Other differentials include Vitamin D deficiency, Rehumatological conditions and or myofasical pain syndrome. It is important to seek medical attention if pain persists.
Natural supplements, home remedies and products for fibromyalgia
The mitochondria, a funny wiggly shaped worm present in our cells, is known to be the ‘powerhouse’ of the cell. Research unravels the greatest potential of this wiggly worm in disease treatment and/or progression. (4)
Below are some everyday life hacks, holistic treatments, nutrition tips and supplements you can try that may help ease symptoms and provide tools in managing fibromyalgia. However, this is dependable upon the causative factor, (which must be investigated by a medical professional). And seeking the advice of a medical professional before starting any new treatment method is highly advised.
1. Testing: I encourage you to get a thorough blood test check on liver enzymes, kidney function, full blood counts and key important vitamins and minerals. This can be done at your GP and checked by your GP or another health care professional.
2. Supplementing with Co q 10 has proven beneficial in mitochondrial health and muscular fatigue, by improving circulation and assisting in cellular respiration. (5)
3. Supplementing with malic acid in combination with magnesium has been seen to improve pain reduction in some studies.
4. Getting your Vitamin D levels checked is extremely important as a deficiency may mask itself as non-specific body pain as well as contributing to low mood. It’s a scientific fact that healthy Vitamin D levels improve and support cognitive performance and mood.
5. An anti-inflammatory diet can help to reduce pain and inflammation in the body, improving joints and circulation. Being mindful of processed foods and focus more on omega 3 anti-inflammatory rich foods to achieve a balance, including potent anti-inflammtory herbs such as turmeric. Bromelain enzymes, like pineapple, is one of the most popular foods included in a fibro-diet.
6. Acupuncture treatments can help increase blood flow and oxygenation, aiding in the increase of serotonin and endorphins helping to overcome insomnia and poor sleep if done consistently.

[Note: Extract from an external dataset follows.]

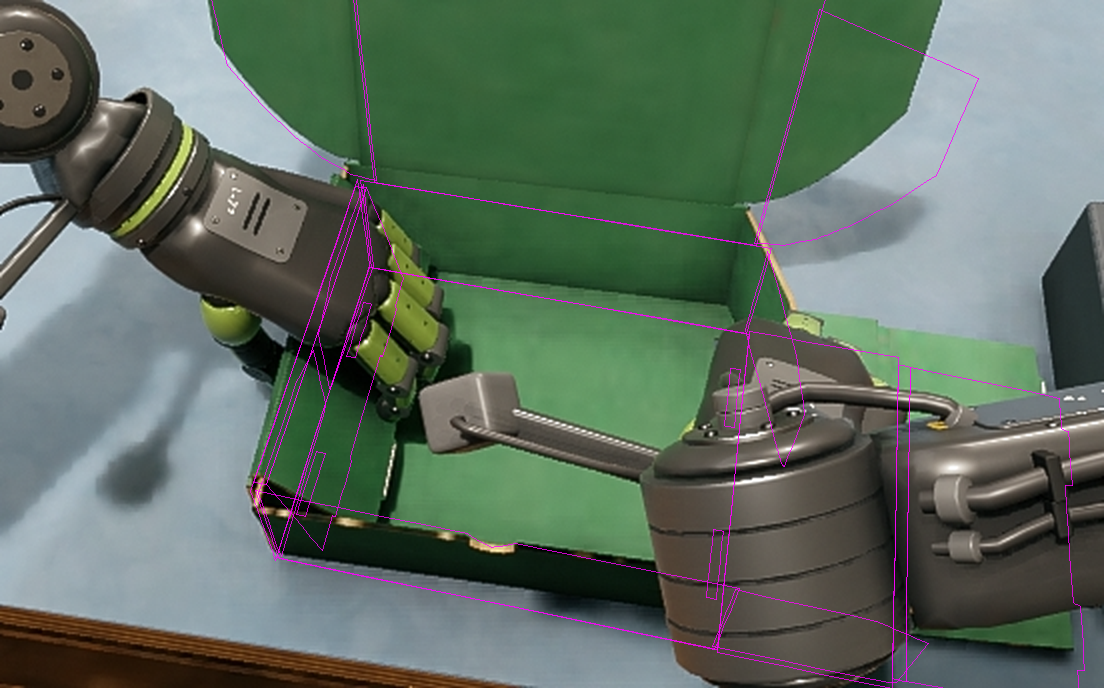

7. Therapy and coaching sessions are important when dealing with any chronic condition and is a key fundamental in healing. With a recommended therapist, you can learn to manage stress levels and support your mental health.
8. LED red light therapy is a non-toxic, non-invasive, very effective way to reduce pain. It can also help regulate sleep patterns and improve mood.

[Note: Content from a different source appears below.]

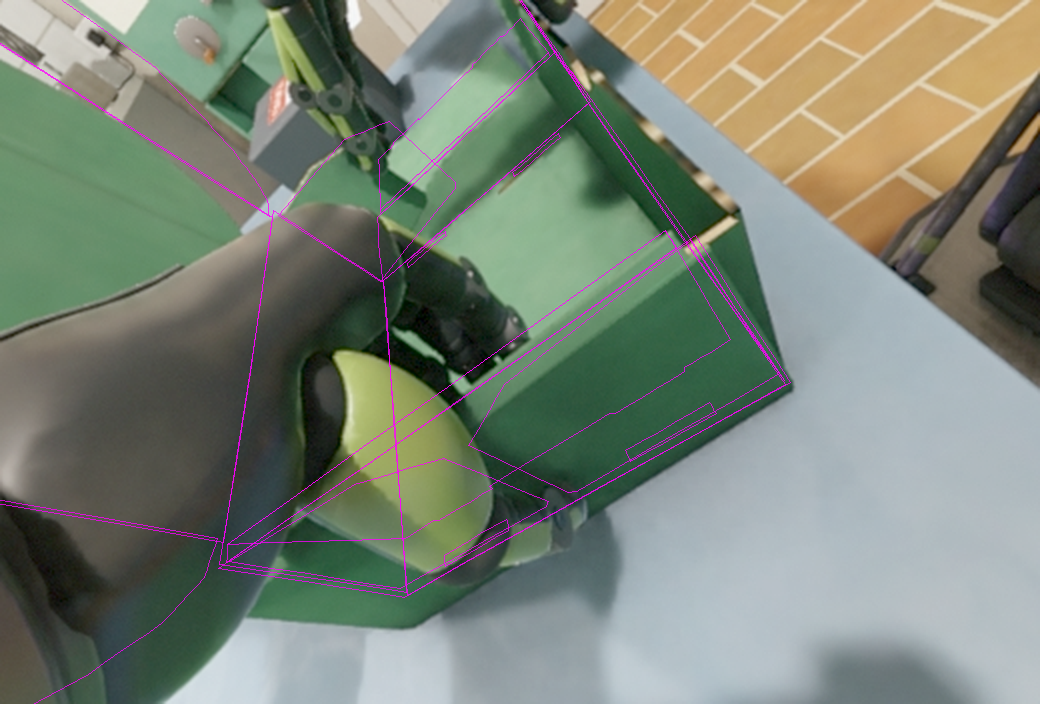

9. Practicing active relaxation with mindful acts such as journaling, without the use of mobile phones or any digital devices, can give our nervous system a break and aid in better quality sleep.
A little note on taking it slow:
"Our sorrows and wounds are healed only when we touch them with compassion." - Buddha
Taking certain action or even the slightest initiation of one's health is truly an amazing accomplishment in itself. Health journeys are never linear and when we are constantly managing a chronic condition, we ought to allow ourselves space to feel and see the progress we are making and honour each phase of healing. Slips and set backs may occur but finding comfort and leaving behind limiting beliefs is essential, there is never an easy road. Slowing down, setting healthy boundaries and saying “no” when appropriate takes practice but helps in identifying specific triggers and allows us to pace activities and pressures we put on ourselves. Tuning in and reminding ourselves that this is part of the healing journey and being kind to ourselves is an important practice in recovery. Create a support group and surround yourself with loved ones and speak about your condition to people who understand – it's a remedy amongst the rest.
NOTE: Supplements and or herbs should be discussed with your general practitioner or healthcare provider.